3.1. Characteristics of the Intervention: Referral to Quitline or UCD Group Class
Besides provider advice, the core components of the tobacco treatment program available throughout the UCD health system include 1) the Health Management and Education (HME) group class, available as an 8-class series or a 2-hour workshop, and taught by a part-time nurse certified as a tobacco treatment specialist and, with broader reach, 2) the state quitline which offers free telephone counseling services in Spanish and Asian languages. In the hospital, a nursing order for smoking cessation education would be activated on admission, and these referrals could be ordered at discharge. Tobacco treatment medications are available through physician order sets; pharmacists in California can furnish nicotine replacement therapy but this has not been adopted widely. In the hospital, pharmacy students assist some medicine teams with tobacco treatment.
The effectiveness of the quitline at UCD is similar to published literature: the 6−12 month point-prevalence smoking cessation rate for 126 patients was 21.9% and, more conservatively, 12.2% among 576 patients with a quitline referral (patients with missing data were assumed to be smoking) [9]. The effectiveness of the quitline was even higher among UCD thoracic surgery patients (n = 111) with 6-month point-prevalence smoking cessation rates between 24%−50%, with the highest rates among patients who were having an operation and engaged with the quitline [24].
The existing tobacco treatment program has adaptable components for cancer care. The in-person group class is open to any UCD patient in the Sacramento area. The quitline referral and order sets are available to all UCD physicians, and the quitline can service patients anywhere in the state. Medications may be picked up at the cancer center’s outpatient pharmacy.
3.2. Outer Setting: Motivational Drivers for the Health System
The motivational drivers at a systems level for integrating tobacco treatment into cancer care are quality programs and accreditation standards that support operations. For the health system, the quality programs may be required by various payors or accreditation programs. For the UCD CCC, the American College of Surgeons’ Commission on Cancer (CoC) and the National Cancer Institute provide accreditation standards and program expectations.
There have been several quality programs [25] that have helped the UCD health system to prioritize tobacco assessment and treatment before the NCI C3I award. As the health system adopted an electronic health record, tobacco assessment was a Meaningful Use requirement in the outpatient setting. For certification as a Primary Care Medical Home, outpatient clinics needed to report on a quality metric for tobacco assessment and treatment. For a Medicaid 1115 waiver, state public hospitals were required to report on a quality metric for tobacco assessment and treatment in order to receive substantial incentive payments; this outpatient quality metric also encompasses specialty care, but cancer clinics report to the hospital instead of the ambulatory network.
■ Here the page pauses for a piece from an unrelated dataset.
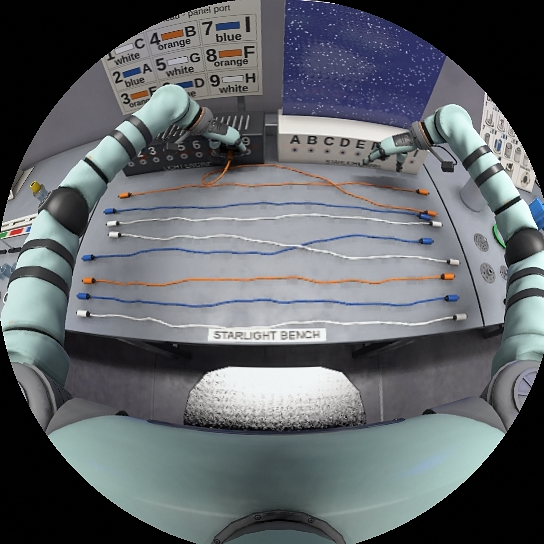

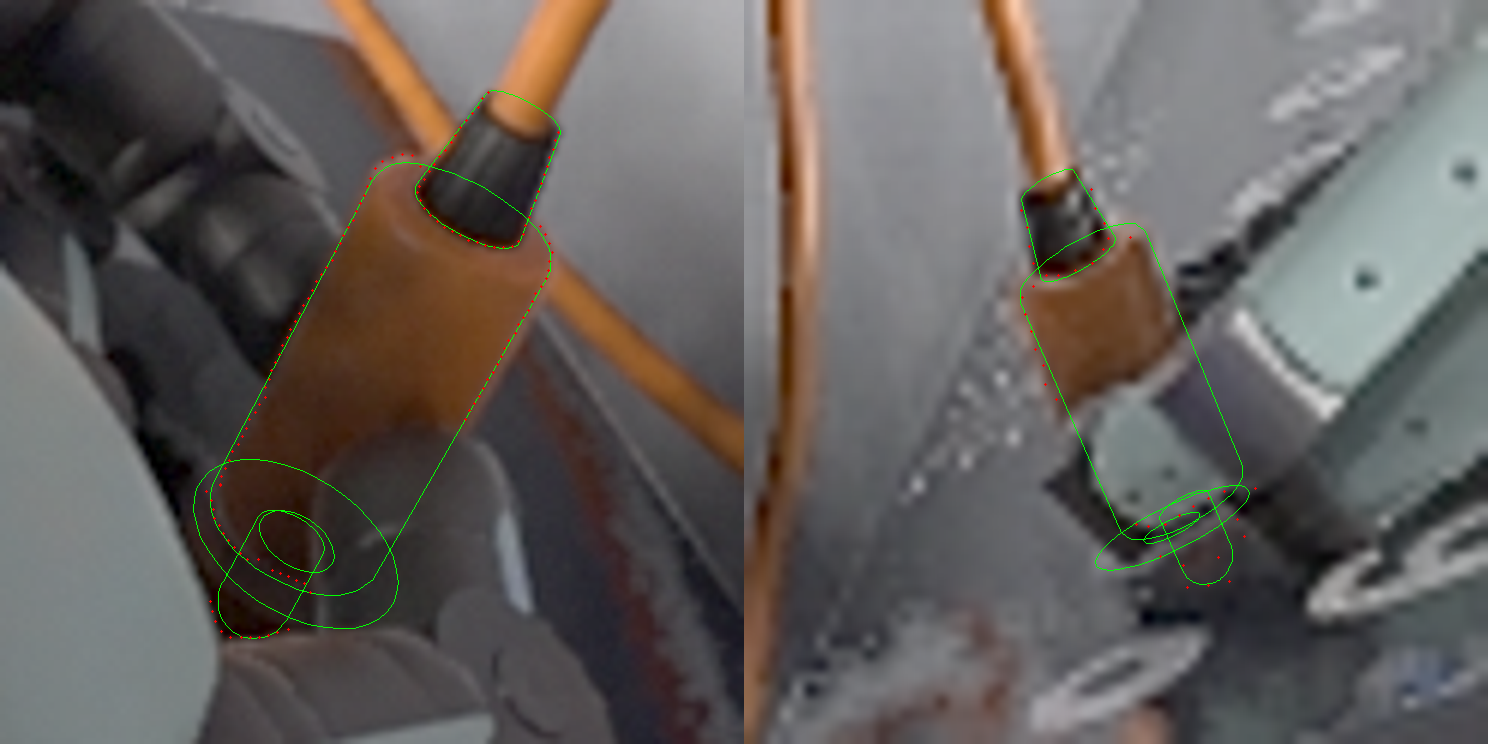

While there is a hospital-based quality metric for tobacco treatment with the Joint Commission, this is a voluntary metric that has not yet been adopted. Value-based payment programs include tobacco in the available selection of elective quality metrics, for future consideration.
In 2018, in conjunction with the NCI C3I award, the UCD Cancer Committee endorsed its annual programmatic goal as tobacco assessment and treatment. The Cancer Committee, described above, is a program requirement by the CoC [26], a quality program that accredits hospitals, freestanding centers, and integrated cancer networks. The supportive infrastructure allowed the NCI C3I project team to embed implementation formally and informally into the cancer center clinical operations and provide a reporting and dissemination mechanism. Dissemination of the program development and progress occurred through formal reports and informal discussions at or outside bi-monthly meetings, as well as meetings with clinical leadership and departments.
As part of the NCI C3I award implementation, the C3I project was enthusiastically embraced as essential and placed as part of the UCD CCC’s Office of Community Outreach and Engagement (COE). In the most current Program Announcement (PAR−20−043) governing the evaluation of NCI cancer centers, mitigation of the cancer burden for a cancer center’s catchment area is an expected responsibility, particularly for assessing COE. This placement assures both an intended emphasis on patients with cancer in both in-patient and out-patient settings as well as outreach to patients’ families and the population at-large. This is particularly important since the catchment area’s tobacco use rates exceed the state’s and mitigating the impact of tobacco is the motivating force for enhancing cancer treatment outcomes, survivorship, and overall population health.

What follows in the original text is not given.